Nasranis gathered at Mattancherry church on Friday, 3 January 1653 (M.E. 828 Makaram 3), and made an oath that is known as the Great Oath of Bent Cross
The situation is explained by Stephen Neill (an Anglican Protestant missionary, from Scotland) in his book A History of Christianity in India: The Beginnings to AD 1707.
 "On [sic] January 1653, priests and people assembled in the church of Our Lady at Mattancherry, and standing in front of a cross and lighted candles swore upon the holy Gospel that they would no longer obey Garcia, and that they would have nothing further to do with the Jesuits they would recognize the Archdeacon as the governor of their Church. This is the famous oath of the "Coonan Cross" (the open-air Cross which stands outside the church at Mattancherry). The Saint Thomas Christians did not at any point suggest that they wished to separate themselves from the Pope. They could no longer tolerate the arrogance of Garcia. And their detestation of the Jesuits, to whose overbearing attitude and lack of sympathy they attributed all their troubles, breathes through all the documents of the time. But let the Pope send them a true bishop not a Jesuit, and they will be pleased to receive and obey him."

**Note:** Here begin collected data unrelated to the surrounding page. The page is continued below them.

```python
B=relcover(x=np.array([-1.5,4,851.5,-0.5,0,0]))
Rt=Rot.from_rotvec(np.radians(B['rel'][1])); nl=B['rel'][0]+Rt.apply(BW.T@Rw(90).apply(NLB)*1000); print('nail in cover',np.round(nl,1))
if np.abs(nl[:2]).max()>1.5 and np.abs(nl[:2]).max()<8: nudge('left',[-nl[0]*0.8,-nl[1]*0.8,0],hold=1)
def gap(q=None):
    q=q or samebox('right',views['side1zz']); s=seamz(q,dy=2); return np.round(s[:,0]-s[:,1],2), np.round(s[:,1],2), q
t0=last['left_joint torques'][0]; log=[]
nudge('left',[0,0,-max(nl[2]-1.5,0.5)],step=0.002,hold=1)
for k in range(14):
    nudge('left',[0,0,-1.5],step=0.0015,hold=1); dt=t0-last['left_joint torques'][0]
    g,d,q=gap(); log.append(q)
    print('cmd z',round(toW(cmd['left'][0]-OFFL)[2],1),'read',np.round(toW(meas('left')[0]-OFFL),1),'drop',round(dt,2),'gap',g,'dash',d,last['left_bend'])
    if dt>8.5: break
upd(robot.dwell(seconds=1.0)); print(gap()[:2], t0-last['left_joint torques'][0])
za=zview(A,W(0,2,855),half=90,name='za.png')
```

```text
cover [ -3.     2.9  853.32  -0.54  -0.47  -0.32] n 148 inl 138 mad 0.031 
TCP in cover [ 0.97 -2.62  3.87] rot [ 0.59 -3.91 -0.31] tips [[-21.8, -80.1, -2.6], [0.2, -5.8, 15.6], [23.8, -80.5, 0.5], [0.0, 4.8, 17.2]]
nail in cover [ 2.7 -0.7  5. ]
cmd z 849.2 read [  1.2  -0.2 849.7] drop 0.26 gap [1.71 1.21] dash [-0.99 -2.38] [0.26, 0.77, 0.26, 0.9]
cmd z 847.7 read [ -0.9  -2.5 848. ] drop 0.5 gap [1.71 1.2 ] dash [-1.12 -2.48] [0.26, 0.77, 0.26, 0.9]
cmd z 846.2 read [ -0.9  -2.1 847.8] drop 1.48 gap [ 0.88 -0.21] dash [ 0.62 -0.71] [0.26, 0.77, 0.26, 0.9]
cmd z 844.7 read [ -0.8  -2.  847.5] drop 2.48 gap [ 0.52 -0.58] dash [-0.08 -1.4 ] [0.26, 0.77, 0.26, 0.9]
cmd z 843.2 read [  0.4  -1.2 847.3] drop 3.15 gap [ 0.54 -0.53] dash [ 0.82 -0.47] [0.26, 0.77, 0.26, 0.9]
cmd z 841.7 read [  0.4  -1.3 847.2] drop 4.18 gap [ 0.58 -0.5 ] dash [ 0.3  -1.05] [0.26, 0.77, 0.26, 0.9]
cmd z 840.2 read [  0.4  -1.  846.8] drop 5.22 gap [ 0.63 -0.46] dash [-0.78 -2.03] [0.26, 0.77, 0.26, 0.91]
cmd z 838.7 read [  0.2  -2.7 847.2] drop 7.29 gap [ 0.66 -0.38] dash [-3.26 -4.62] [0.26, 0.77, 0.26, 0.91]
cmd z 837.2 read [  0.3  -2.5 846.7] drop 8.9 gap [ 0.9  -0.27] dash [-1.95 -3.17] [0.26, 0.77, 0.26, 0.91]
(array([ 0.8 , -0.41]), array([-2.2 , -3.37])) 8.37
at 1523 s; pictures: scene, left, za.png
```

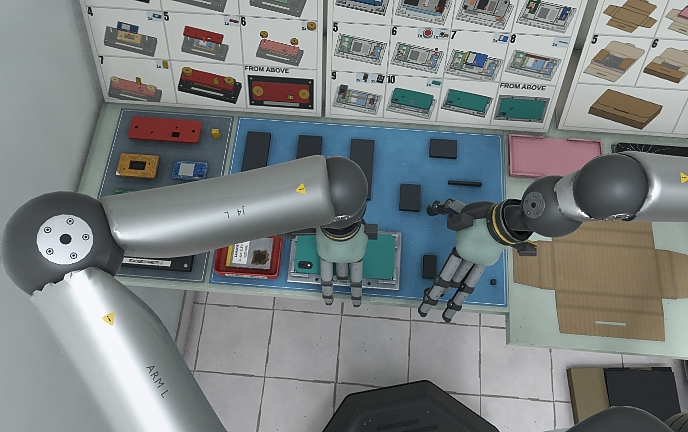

Francisco Ros bishop of Angamaly consecrated by Aleixo de Menesis, just after the Synod of Diamper, has mentioned in his letter to Padroado that Archbishop de Menesis added a few additional canons on his own to the Portuguese version of the decrees of synod, which was submitted to Holy See after it ended. The currently available Malayalam version, on which participants signed, lacks 35 of the canons given in the Portuguese text.